Grasswrens and fairy-wrens

Subject: Grasswrens and fairy-wrens
From: Graeme Chapman <>
Date: Tue, 12 May 2015 10:45:19 +1000
Martin, what can I say but thank you.

I do get a certain number of appreciative emails, mainly from beginners, but 
nothing like this. I guess that experienced ornithologists like you seldom see 
the need, or even have the time, to refer to websites like mine because they 
know most of it already.

Sadly for me, in recent times the bottom has dropped out of picture sales 
(which help to keep the website afloat), partly a result of difficult times and 
environment bashing by the coalition governments around the country, but also 
because of the advent of an absolutely brilliant range of digital images by all 
the newer and younger photographers. I hold some of them in awe!

In regard to White-throated Grasswrens, it certainly hasn't been for the want 
of trying by you. I agree Gunlom in recent years has been badly affected by 
fire and is no longer an easy place to find them, but they are known from many 
other places, all very much more difficult of access. Maybe you are lucky you 
didn't wander in above Jim Jim falls - the last person to do this had a very 
scary incident with a wild buffalo! Incidentally, I've had two more people 
reply to say that the White-throated was their first grasswren - I guess when 
Gunlom was OK it was fairly easy. If you do get onto them they are quite noisy, 
not like most other grasswrens.

About the escarpment walking trail, I'm not familiar with it, but the birds are 
known from near Birdie Creek which is up in that general area on the south side 
of the Katherine River. The secret is to try to locate an area that has been 
burnt very little - if there are any.

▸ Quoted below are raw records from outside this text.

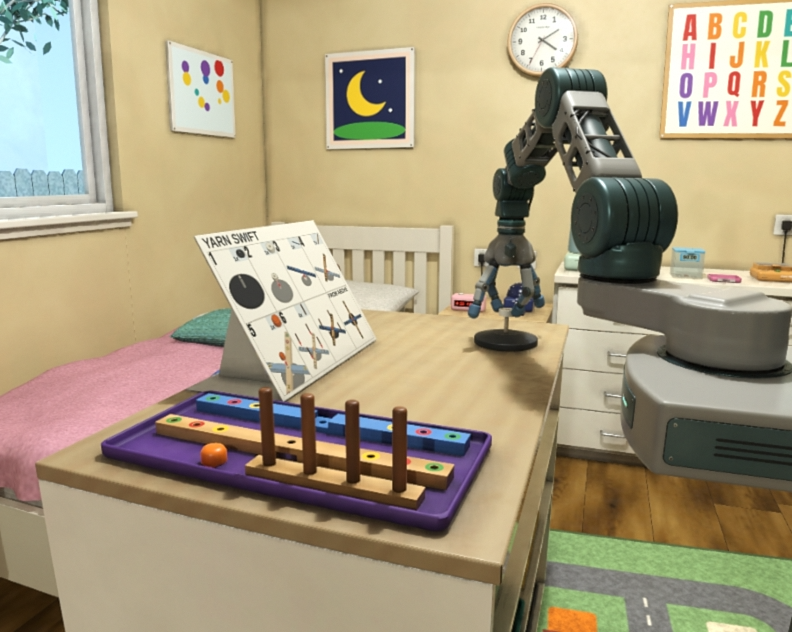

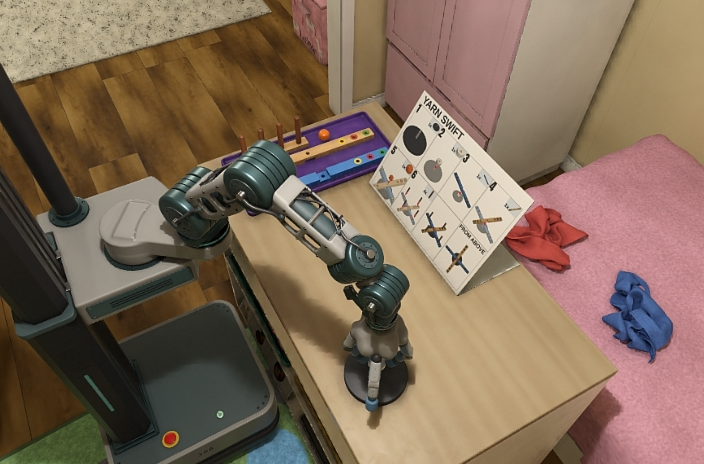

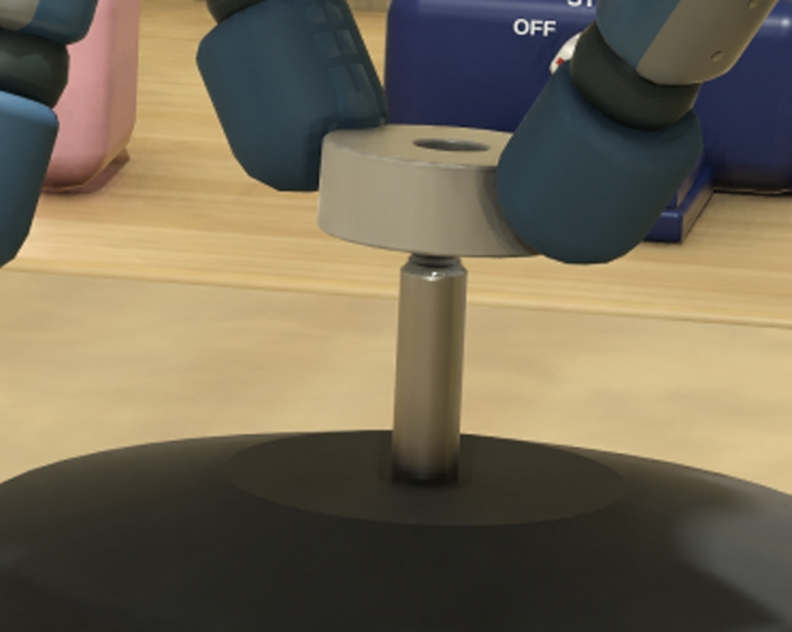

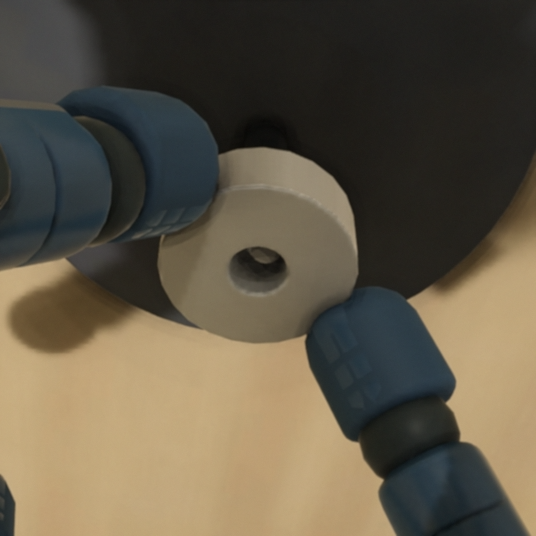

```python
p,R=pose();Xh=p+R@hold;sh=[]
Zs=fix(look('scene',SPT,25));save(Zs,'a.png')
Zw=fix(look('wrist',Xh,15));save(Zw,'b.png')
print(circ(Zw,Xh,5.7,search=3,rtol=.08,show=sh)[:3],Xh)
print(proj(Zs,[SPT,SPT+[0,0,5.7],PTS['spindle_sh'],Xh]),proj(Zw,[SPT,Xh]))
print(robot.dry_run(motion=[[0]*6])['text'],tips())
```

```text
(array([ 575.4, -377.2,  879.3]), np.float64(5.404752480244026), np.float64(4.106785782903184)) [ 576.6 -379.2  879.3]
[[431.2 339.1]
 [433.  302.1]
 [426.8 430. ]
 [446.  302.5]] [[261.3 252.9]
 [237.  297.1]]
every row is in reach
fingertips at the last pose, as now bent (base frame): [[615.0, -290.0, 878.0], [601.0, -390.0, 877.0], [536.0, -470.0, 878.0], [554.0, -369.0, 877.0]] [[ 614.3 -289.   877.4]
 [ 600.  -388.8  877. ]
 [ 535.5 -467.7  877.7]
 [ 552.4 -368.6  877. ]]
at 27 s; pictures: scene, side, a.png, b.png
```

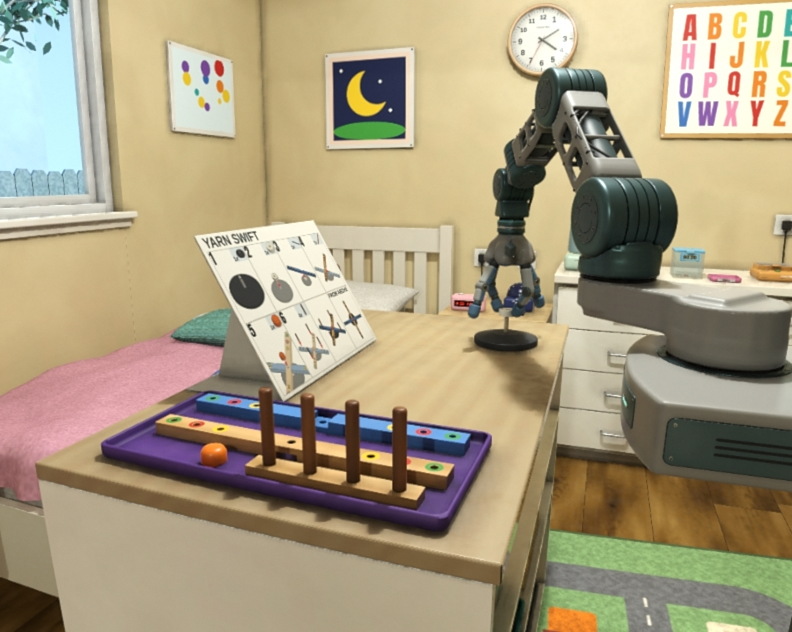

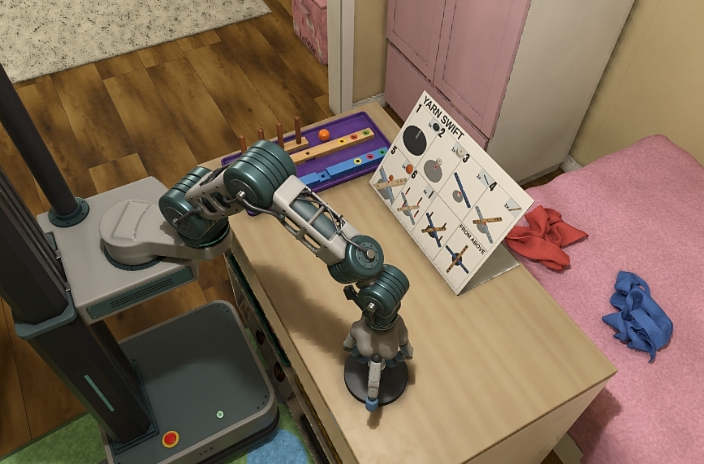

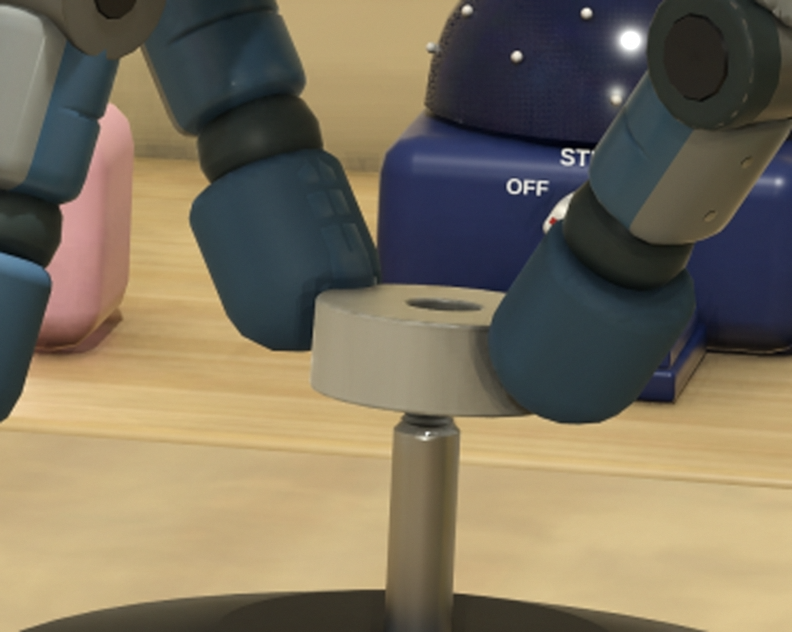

I really don't understand why there is so 
much fire in these remote areas - I suppose once they start they are impossible 
to control in such rugged terrain.

In regard to the Sandhill Grasswren, they have been seen again recently near 
the carpark for the sunset viewing area at Uluru - if you go there in the 
morning there's nobody there. They have been known from that place for a long 
time - the trouble in that area is that you are not supposed to wander off into 
the scrub.

Your eclipse male Splendid F/W at Goyder Lagoon is certainly a long way out of 
the known range and that is an area that has been surveyed intensively. The 
most likely explanation is that you actually saw (in the heat of the moment!!) 
an immature Blue and White. In winter plumage they are fairly alike - both have 
blue wings and tail and younger B & W males take nearly four years to acquire 
adult plumage. Have a look at my pic #535210D. In a few months that bird would 
have had a black bill and easily be mistaken for a winter Splendid male. We all 
make mistakes - my wife keeps reminding me more and more.